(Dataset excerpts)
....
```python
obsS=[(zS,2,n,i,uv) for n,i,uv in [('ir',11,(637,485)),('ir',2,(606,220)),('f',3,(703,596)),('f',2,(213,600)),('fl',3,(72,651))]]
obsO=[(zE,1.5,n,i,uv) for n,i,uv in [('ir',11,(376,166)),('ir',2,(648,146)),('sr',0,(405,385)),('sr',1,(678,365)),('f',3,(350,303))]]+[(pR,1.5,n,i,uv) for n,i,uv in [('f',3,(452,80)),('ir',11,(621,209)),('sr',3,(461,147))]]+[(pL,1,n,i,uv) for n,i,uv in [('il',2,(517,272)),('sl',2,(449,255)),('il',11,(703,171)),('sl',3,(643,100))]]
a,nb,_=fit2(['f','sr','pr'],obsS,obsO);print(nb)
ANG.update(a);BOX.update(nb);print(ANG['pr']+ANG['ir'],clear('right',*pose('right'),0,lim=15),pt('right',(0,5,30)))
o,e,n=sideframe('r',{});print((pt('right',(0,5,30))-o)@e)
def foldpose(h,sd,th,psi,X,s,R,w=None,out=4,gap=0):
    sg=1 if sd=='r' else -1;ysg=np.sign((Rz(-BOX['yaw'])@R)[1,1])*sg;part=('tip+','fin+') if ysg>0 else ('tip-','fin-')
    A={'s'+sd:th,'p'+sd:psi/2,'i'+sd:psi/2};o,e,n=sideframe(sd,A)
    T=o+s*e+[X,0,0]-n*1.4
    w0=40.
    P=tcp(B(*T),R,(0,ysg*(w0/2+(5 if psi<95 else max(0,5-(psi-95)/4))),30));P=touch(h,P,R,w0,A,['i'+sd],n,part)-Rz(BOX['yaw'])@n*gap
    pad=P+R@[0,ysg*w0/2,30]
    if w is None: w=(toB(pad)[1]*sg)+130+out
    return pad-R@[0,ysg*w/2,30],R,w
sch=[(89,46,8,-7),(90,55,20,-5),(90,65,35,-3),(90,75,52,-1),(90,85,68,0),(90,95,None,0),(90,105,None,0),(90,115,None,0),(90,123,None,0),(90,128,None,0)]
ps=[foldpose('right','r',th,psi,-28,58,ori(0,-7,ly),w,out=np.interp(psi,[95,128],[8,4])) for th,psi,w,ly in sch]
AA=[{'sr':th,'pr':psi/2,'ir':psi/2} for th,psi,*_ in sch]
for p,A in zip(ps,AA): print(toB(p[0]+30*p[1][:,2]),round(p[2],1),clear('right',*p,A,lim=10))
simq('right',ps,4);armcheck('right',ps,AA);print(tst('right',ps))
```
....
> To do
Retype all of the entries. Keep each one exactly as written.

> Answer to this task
```python
obsS=[(zS,2,n,i,uv) for n,i,uv in [('ir',11,(637,485)),('ir',2,(606,220)),('f',3,(703,596)),('f',2,(213,600)),('fl',3,(72,651))]]
obsO=[(zE,1.5,n,i,uv) for n,i,uv in [('ir',11,(376,166)),('ir',2,(648,146)),('sr',0,(405,385)),('sr',1,(678,365)),('f',3,(350,303))]]+[(pR,1.5,n,i,uv) for n,i,uv in [('f',3,(452,80)),('ir',11,(621,209)),('sr',3,(461,147))]]+[(pL,1,n,i,uv) for n,i,uv in [('il',2,(517,272)),('sl',2,(449,255)),('il',11,(703,171)),('sl',3,(643,100))]]
a,nb,_=fit2(['f','sr','pr'],obsS,obsO);print(nb)
ANG.update(a);BOX.update(nb);print(ANG['pr']+ANG['ir'],clear('right',*pose('right'),0,lim=15),pt('right',(0,5,30)))
o,e,n=sideframe('r',{});print((pt('right',(0,5,30))-o)@e)
def foldpose(h,sd,th,psi,X,s,R,w=None,out=4,gap=0):
    sg=1 if sd=='r' else -1;ysg=np.sign((Rz(-BOX['yaw'])@R)[1,1])*sg;part=('tip+','fin+') if ysg>0 else ('tip-','fin-')
    A={'s'+sd:th,'p'+sd:psi/2,'i'+sd:psi/2};o,e,n=sideframe(sd,A)
    T=o+s*e+[X,0,0]-n*1.4
    w0=40.
    P=tcp(B(*T),R,(0,ysg*(w0/2+(5 if psi<95 else max(0,5-(psi-95)/4))),30));P=touch(h,P,R,w0,A,['i'+sd],n,part)-Rz(BOX['yaw'])@n*gap
    pad=P+R@[0,ysg*w0/2,30]
    if w is None: w=(toB(pad)[1]*sg)+130+out
    return pad-R@[0,ysg*w/2,30],R,w
sch=[(89,46,8,-7),(90,55,20,-5),(90,65,35,-3),(90,75,52,-1),(90,85,68,0),(90,95,None,0),(90,105,None,0),(90,115,None,0),(90,123,None,0),(90,128,None,0)]
ps=[foldpose('right','r',th,psi,-28,58,ori(0,-7,ly),w,out=np.interp(psi,[95,128],[8,4])) for th,psi,w,ly in sch]
AA=[{'sr':th,'pr':psi/2,'ir':psi/2} for th,psi,*_ in sch]
for p,A in zip(ps,AA): print(toB(p[0]+30*p[1][:,2]),round(p[2],1),clear('right',*p,A,lim=10))
simq('right',ps,4);armcheck('right',ps,AA);print(tst('right',ps))
```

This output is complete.